Yays! I just did my first swim in the pool before Spring ends! We have a hot afternoon today, and now the clouds are rolling in again. Bugger that.

This post is a bit all over the place because it was written on Saturday, and Sunday! I’ve been busy. I went over to Governors Bay 2 days in a row to help new friends out with their permaculture section with a great view. It is the first time I use a grubber. It is also the first time I figured out how to prepare beetroots fresh from the ground, you have to peel them. I helped dug a swale for the first time too! Taught them how to manage Peach Leaf Curl as well.

So, here it goes again. No matter how many chemical sprays you put on, you are still going to get Peach Leaf Curl. In UK, they grow peaches and nectarines in greenhouse, so that the rain don’t splash on the leaves and ending up with leaf curl. I think that’s too much for commercial growers who only get about $3 to a kilo at best. Anyway, first up is pruning for good air flow, and planting in a spot with good air flow too. If you observe the shape of the leaves, you will notice that they are rather narrow possibly indicating their adaptation to lots of wind. The best way to manage Peach Leaf Curl is with one hand holding a plastic bag and another pinching out any leaves showing possible signs of infection, right at the start of the season when the leaves are starting to come out. The early signs are tiny red blisters on the leaves. Take out individual leaves for a start, and those you miss at the start will usually infect the entire shoot and you will need to remove them whole as soon as you spot them. Do it every year. Do it every time you take a stroll around your trees. It therefore pays, to have your trees pruned to a reasonable height where you can reach them easily. Though I must say, I am not a fan of the modern dwarf peach and nectarine variety. They are too stunted, the growth too bushy, and is a prime target for pests and diseases, think Brown Rot. One way for height control would be trellis, which is done in the UK greenhouse. Another would be planting 3 or 4 very close together as a guild, closer than the recommended spacing from nursery catalogs, root competition will help restrict growth. Or, maybe throw a tarp over your tree in Spring, or a greenhouse film!

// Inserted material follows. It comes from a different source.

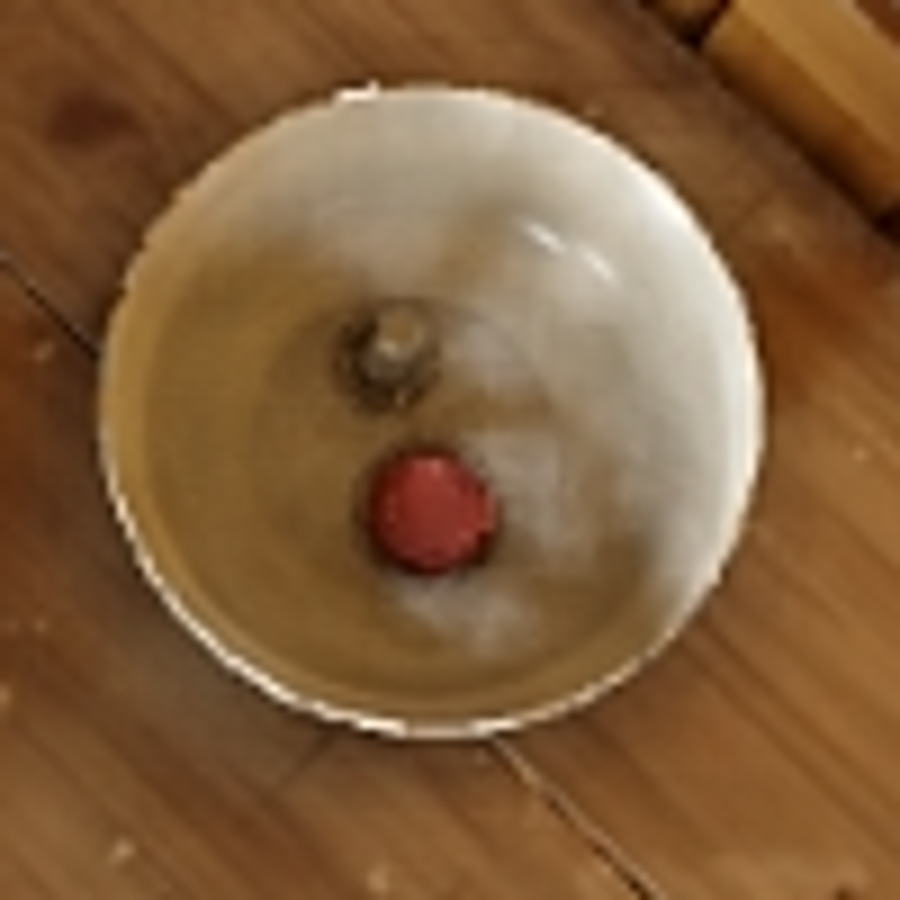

It always amazed me to see people staking their newly planted trees. So much love! We planted quite a lot of trees in the orchard, and we did not stake any of them, except for taller trees, that is, anything taller than me. So, in my own garden planting, none of my trees are staked. The only time a tree fell over, is when Caesar knock the pot over. I get gusty wind here too! So, I think staking is over-rated. But you could possibly argue that staking helps the tree to establish themselves faster. Therefore, let’s agree to disagree and do what makes you feel better at the end of the day. Oh, I did stake the Apple Mother on a M9 root stock, it helps me to sleep at night. Cheers!

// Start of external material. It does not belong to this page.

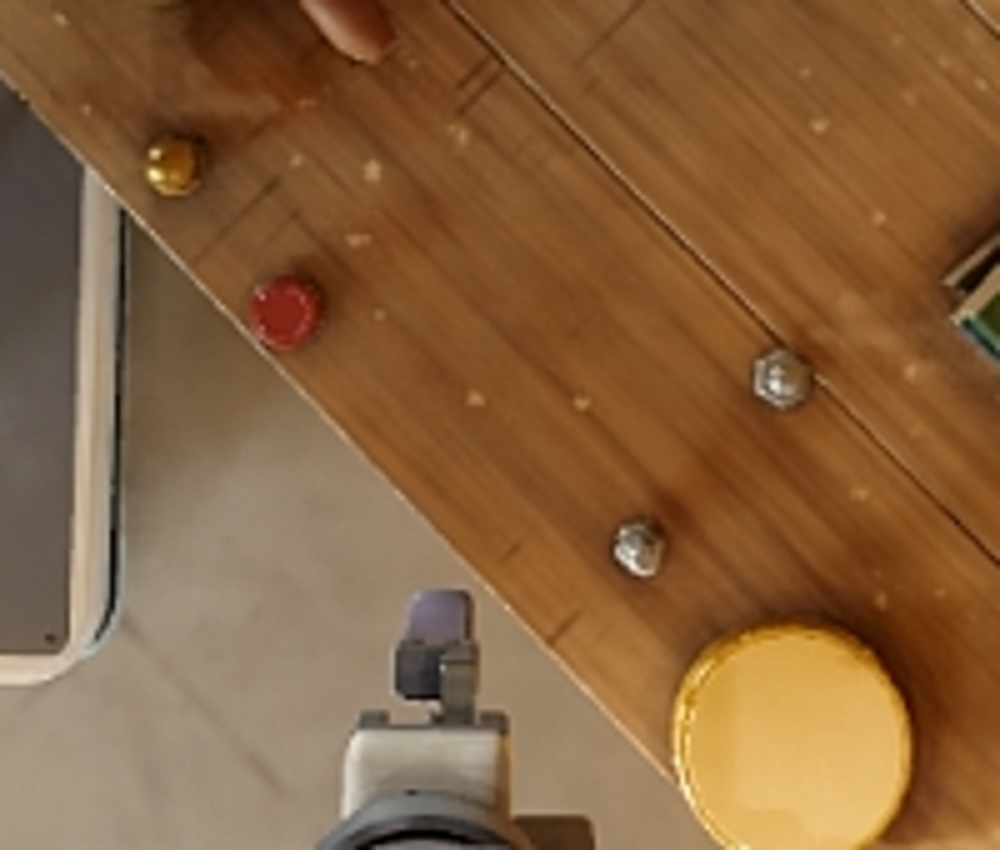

I’ve got some Powdery Mildew on the Pinot Gris and Apple Tropicana. Sprayed Thuja C30 on them, and I will need to monitor the condition and do a Thuja C200 on them soon. I did remove the infected shoots off the Apple Tropicana. The spray seems to help as the signs are easing on the Pinot Gris. I have somehow decided as a principal not to use elemental Copper and Sulfur in my own garden, not even spraying oil, except Neem Oil. It is totally hardcore soil health and plant health.

Coolest portrait of Caesar so far. I figured something out about him recently, being of a Border Collie and a Labrador Retriever cross, he must have got his wiring mixed up. He is now retrieving the sheep, and rounding up fallen game.